Diabetes Diagnosis through Retinal Imaging and Deep Learning

Introduction

Diabetes mellitus (DM), a chronic metabolic disorder marked by hyperglycaemia, poses significant global health challenges. The International Diabetes Federation (IDF) reported 537 million people living with diabetes in 2021, a number projected to exceed 600 million by 2030. In the Middle East and North Africa (MENA), 73 million individuals were affected in 2021, with an expected 87% increase by 2045. Type 2 diabetes (DM-2) accounts for nearly 90% of these cases. Early detection is vital to manage diabetes effectively and prevent complications. Yet, the IDF noted that around 50% of diabetes cases were undiagnosed in 2021.

Traditional diagnostic methods, such as fasting plasma glucose (FPG), oral glucose tolerance tests (OGTT), random plasma glucose (RPG), and haemoglobin A1c (HbA1c), have limitations. For instance, FPG misses 30% of diabetes cases and requires fasting, which can be inconvenient. OGTT is labour-intensive and often misclassifies 12% of individuals. RPG, though convenient, shows high variability. HbA1c, while a gold standard, can be costly and affected by haemoglobin variants. Given these challenges, novel, accessible, and accurate diagnostic methods are needed, especially in middle- and low-income countries.

The Promise of Retinal Imaging

Retinal imaging has emerged as a promising tool for diabetes diagnosis. Recent studies have explored its use in detecting cardiovascular diseases and diabetic retinopathy (DR). Building on this, Al-Absi et al. presented the development and evaluation of DiaNet v2, a deep learning-based model focused on diagnosing diabetes mellitus (DM) through retinal images. The primary objective was to enhance the accuracy and accessibility of diabetes diagnosis, particularly in regions with high prevalence, such as the MENA.

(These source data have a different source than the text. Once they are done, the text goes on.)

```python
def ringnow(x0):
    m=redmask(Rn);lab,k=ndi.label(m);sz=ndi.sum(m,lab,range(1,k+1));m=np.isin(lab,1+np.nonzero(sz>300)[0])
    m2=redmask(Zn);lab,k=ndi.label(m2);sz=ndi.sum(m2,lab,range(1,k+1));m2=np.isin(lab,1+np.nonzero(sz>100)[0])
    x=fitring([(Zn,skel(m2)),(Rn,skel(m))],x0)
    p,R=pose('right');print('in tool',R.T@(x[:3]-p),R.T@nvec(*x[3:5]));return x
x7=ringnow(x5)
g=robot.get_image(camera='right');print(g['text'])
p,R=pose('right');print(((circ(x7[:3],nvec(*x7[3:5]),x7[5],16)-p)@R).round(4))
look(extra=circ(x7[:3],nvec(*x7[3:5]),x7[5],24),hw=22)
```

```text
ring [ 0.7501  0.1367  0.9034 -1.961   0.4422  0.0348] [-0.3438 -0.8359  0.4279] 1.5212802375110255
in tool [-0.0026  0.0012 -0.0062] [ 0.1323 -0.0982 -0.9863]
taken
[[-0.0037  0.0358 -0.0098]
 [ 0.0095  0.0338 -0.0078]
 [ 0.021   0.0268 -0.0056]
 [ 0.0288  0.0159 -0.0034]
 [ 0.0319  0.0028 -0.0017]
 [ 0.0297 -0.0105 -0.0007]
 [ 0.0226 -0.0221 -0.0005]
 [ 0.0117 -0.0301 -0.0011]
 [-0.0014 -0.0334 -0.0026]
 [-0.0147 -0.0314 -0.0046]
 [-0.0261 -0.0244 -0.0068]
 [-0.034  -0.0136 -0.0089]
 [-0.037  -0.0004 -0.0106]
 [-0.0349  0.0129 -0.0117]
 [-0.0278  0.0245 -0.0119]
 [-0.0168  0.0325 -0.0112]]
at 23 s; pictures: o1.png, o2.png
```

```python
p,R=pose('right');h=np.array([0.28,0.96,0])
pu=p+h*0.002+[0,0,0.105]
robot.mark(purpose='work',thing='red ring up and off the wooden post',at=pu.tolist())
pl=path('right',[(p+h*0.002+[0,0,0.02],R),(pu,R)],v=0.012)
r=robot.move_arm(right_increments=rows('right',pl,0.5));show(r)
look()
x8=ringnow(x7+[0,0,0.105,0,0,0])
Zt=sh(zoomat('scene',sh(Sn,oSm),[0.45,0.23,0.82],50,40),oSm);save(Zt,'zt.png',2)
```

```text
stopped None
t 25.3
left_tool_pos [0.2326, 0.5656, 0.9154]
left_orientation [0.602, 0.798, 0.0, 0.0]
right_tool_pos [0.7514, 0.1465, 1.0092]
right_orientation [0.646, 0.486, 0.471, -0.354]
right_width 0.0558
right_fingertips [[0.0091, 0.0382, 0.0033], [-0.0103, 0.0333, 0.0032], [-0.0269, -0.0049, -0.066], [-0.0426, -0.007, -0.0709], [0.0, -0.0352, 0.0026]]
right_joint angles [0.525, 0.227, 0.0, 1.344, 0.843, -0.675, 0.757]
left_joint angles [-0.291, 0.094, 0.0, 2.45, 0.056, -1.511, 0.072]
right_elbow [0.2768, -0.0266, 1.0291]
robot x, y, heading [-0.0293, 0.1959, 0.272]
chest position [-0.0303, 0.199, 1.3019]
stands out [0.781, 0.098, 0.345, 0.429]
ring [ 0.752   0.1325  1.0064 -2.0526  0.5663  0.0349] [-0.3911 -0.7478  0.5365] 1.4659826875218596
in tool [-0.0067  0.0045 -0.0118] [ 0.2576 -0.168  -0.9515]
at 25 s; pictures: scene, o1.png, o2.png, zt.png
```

DiaNet v2: Enhanced Accuracy and Validation

DiaNet v2 utilises over 5,000 retinal images, achieving over 92% accuracy in identifying diabetes. This improvement highlights the importance of large datasets and refined model architecture. DiaNet v2 was validated using Hamad Medical Corporation’s (HMC) dataset, confirming retinal images as a robust diagnostic source. The Qatar Biobank (QBB) dataset lacked ophthalmologist annotations, which we supplemented with HMC’s curated data. This enhanced dataset included various pathologies, such as vitreous haemorrhage and microaneurysms, aiding in accurate diabetes detection. Advanced deep learning techniques were applied to analyse these retinal images effectively.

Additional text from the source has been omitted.